O que há de interessante nessa pintura, que a torna diferente de tantas outras pinturas sobre o mesmo tema, é a simplicidade das figuras retratadas. Os discípulos retratados por Caravaggio em sua pintura são pessoas pobres. Não ostentam roupas caras ou enfeites de ouro. São pessoas do povo comum. Com um pouco de atenção, é até possível reparar em um remendo no cotovelo do homem à esquerda.
De igual modo, Jesus não possui sobre si nenhuma aura de santidade. Não há nada que possa distinguir Jesus dos outros homens. Nem mesmo a representação comum de uma auréola dourada sobre a cabeça de Jesus, como é de costume nas pinturas religiosas, aparece nessa representação. Qualquer santidade que Jesus possa ter está escondida aos olhos, não é facilmente perceptível.
Transformar momentos grandiosos da tradição reigiosa em pequenos atos corriqueiros da vida so ser humano comum é uma das qualidades mais presentes nas obras de Caravaggio. Quando comparada com outra representação da mesma cena, as diferenças motivadas por essa característica do pintor italiano tornam-se gritantes.

Nesta pintura de Philippe de Champaigne, a roupa de Jesus é de veludo. Os discípulos também usam roupas de pano fino. A aura de santidade a emanar de Jesus é retratada visualmente através de um halo dourado sobre sua cabeça. Toda a cena tem a função de dar a Jesus e aos seus discípulos aparência de sublimidade.
No entanto, justamente por sua simplicidade, a pintura de Caravaggio retrata com maestria a narrativa bíblica. Jesus é reconhecido por seus discípulos apenas quando ele reparte o pão à mesa, quando está próximo o bastante daqueles a quem ama para dividir com eles uma refeição e dar graças a Deus por fazê-lo. Também na narrativa bíblica, a divindade de Jesus está escondida e revela-se em suas pequenas atitudes.

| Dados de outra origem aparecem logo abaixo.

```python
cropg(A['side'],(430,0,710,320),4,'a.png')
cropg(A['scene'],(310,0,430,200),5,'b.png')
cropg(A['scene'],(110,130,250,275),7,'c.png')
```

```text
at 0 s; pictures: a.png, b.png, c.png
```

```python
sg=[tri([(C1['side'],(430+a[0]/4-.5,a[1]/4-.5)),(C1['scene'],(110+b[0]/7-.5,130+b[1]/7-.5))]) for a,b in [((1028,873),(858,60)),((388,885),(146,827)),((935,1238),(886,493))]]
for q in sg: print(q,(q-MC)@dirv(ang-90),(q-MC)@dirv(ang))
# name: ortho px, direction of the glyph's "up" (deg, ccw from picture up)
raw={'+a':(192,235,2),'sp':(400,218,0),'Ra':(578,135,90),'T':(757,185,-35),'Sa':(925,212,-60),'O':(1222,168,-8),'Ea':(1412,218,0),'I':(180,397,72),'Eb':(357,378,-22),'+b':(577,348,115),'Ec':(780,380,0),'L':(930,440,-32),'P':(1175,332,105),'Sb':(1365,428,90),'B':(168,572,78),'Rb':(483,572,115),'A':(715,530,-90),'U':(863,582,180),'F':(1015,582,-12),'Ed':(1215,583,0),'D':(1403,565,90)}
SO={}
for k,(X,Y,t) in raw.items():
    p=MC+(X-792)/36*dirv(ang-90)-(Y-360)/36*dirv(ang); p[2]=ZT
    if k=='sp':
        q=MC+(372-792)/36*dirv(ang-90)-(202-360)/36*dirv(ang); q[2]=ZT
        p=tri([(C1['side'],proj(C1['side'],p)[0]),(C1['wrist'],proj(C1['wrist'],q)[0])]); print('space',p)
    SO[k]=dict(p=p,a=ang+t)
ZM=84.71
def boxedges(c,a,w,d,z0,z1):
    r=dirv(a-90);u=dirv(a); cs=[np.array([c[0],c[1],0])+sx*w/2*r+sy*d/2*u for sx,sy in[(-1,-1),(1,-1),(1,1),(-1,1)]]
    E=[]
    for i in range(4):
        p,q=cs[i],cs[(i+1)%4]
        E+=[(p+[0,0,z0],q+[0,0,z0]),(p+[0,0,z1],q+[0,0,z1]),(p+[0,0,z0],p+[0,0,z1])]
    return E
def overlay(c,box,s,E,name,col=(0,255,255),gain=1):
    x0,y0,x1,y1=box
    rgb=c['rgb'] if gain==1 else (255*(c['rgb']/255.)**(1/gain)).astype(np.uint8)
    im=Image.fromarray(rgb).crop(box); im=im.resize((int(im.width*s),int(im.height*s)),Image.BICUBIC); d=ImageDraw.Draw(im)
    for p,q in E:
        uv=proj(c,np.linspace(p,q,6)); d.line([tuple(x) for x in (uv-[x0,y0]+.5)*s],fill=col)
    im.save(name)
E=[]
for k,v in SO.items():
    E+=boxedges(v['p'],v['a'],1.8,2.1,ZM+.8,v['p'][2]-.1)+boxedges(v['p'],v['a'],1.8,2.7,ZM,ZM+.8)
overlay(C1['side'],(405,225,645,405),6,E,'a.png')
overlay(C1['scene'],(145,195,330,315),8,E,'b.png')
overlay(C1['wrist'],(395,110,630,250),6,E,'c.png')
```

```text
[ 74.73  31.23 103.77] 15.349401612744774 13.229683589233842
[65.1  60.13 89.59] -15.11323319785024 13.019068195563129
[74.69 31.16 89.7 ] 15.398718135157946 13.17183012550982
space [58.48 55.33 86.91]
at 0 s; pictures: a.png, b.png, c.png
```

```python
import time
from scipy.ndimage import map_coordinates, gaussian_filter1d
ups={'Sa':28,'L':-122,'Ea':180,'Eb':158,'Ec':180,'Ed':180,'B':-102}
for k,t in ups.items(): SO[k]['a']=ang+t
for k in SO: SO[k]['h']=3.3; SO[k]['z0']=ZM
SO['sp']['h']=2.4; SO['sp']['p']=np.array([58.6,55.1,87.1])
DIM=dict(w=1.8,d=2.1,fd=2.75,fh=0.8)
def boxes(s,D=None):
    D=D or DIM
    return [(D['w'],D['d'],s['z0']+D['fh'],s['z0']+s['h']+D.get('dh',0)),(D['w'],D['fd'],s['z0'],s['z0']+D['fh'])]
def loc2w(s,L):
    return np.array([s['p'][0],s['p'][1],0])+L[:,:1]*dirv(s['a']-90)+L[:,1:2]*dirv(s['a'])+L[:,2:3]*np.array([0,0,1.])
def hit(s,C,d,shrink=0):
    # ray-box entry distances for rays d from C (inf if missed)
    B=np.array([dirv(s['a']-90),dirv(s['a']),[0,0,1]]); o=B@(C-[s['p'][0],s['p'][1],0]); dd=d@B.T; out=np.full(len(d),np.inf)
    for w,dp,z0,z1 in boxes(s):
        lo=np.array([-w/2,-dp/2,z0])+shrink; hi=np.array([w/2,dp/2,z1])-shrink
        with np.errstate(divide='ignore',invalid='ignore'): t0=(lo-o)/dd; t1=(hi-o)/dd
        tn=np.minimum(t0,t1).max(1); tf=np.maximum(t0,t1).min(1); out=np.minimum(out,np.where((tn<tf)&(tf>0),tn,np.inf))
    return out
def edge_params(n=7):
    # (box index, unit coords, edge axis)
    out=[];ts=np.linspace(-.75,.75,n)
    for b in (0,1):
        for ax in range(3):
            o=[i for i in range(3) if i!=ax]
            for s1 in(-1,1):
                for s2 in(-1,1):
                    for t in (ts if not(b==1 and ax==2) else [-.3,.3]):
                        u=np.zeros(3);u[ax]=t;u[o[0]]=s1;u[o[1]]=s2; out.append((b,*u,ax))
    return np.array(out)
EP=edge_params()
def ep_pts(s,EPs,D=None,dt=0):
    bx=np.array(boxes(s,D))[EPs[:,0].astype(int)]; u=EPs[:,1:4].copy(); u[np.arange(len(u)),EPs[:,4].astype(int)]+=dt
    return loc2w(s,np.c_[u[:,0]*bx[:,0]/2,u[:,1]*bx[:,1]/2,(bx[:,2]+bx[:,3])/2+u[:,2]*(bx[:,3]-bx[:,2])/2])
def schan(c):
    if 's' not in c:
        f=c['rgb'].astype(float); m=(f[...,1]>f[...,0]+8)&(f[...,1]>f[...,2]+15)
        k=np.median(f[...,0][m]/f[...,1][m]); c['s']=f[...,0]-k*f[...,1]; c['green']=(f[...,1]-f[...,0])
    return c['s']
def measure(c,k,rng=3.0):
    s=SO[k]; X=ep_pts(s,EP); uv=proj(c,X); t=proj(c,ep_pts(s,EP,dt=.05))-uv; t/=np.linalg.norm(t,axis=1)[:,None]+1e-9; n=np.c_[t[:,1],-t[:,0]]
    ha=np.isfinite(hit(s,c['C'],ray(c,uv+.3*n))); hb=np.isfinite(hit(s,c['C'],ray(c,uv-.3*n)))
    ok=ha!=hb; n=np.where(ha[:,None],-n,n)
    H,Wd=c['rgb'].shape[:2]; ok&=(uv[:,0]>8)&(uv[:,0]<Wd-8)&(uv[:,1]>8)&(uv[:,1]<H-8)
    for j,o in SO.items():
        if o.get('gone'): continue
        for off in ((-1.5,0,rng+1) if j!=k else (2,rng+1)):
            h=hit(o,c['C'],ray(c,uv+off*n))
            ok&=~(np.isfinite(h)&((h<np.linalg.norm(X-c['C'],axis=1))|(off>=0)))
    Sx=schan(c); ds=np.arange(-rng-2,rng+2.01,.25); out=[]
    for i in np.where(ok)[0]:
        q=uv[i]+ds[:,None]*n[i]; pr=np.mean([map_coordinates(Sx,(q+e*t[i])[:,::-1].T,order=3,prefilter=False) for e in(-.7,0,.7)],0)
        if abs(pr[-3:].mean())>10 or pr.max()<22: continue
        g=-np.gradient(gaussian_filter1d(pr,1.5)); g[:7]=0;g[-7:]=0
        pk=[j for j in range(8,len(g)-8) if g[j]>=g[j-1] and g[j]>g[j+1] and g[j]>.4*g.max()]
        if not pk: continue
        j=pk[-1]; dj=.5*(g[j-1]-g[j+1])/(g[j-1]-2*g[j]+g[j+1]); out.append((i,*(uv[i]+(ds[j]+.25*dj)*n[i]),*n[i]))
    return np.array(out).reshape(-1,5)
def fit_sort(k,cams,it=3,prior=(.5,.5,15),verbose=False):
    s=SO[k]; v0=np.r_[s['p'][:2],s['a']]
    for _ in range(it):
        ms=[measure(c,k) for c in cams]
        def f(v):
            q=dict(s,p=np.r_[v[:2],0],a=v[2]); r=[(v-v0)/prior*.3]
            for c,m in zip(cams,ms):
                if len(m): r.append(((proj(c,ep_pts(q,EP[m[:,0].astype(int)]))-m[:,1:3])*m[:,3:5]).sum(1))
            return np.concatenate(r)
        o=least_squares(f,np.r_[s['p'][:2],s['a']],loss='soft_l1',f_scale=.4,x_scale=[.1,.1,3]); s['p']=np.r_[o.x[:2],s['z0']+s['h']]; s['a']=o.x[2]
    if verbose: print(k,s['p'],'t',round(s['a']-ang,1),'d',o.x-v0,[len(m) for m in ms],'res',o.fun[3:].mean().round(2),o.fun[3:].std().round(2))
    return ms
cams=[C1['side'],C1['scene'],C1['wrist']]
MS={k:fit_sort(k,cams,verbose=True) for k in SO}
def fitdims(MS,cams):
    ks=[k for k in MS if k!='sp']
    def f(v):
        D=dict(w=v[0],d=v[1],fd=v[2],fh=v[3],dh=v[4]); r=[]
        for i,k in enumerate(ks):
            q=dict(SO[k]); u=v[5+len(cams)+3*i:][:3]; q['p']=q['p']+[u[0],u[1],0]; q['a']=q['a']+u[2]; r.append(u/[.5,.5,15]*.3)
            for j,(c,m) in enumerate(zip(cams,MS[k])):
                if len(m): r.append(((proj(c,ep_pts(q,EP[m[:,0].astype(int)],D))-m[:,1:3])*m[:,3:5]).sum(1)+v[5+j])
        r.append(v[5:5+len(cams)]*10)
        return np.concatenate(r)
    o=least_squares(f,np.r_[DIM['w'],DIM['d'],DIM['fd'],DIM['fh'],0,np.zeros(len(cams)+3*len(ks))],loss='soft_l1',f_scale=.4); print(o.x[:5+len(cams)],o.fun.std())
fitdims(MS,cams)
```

Compartilhando a vida do ser humano simples, comum, pobre e mal vestido. É assim que a Bíblia fala sobre Jesus, é assim que Caravaggio fala sobre Jesus. Talvez seja possível reconhecer que tudo o que é sublime e glorioso apenas faz sentido quando, despido da sublimidade e da glória, divide a mesa com o vulgar e mal vestido.



1 comentários:
É interessante notar a discrepância entre uma pintura e outra. Um artista procura focar o Jesus mais simples, do cotidiano, enquanto o outro foca no Jesus divino, o Cristo. Creio que tomando como base o texto do Evangelho Lucano, realmente a gente nota um Jesus que se apresenta não cheio de glória e majestade, mas que se apresenta de uma forma oculta, imperceptível aos olhos comuns. Ou talvez aqui caiba um comentário: Será que o Jesus divino não pode se apresentar de forma simples? Será que o divino se apresenta somente de forma gloriosa e brilhante? Isso me levou a pensar também em como muitas vezes a concepção teológica, ainda que leiga, não está fundamentada na leitura do texto bíblico, mas sim na fé popular que não presta atenção aos detalhes mas, que na maioria das vezes, se contenta com o que é dito de cima de um pulpito ou pintado em um quadro colorido. Excelente texto, digno de nota!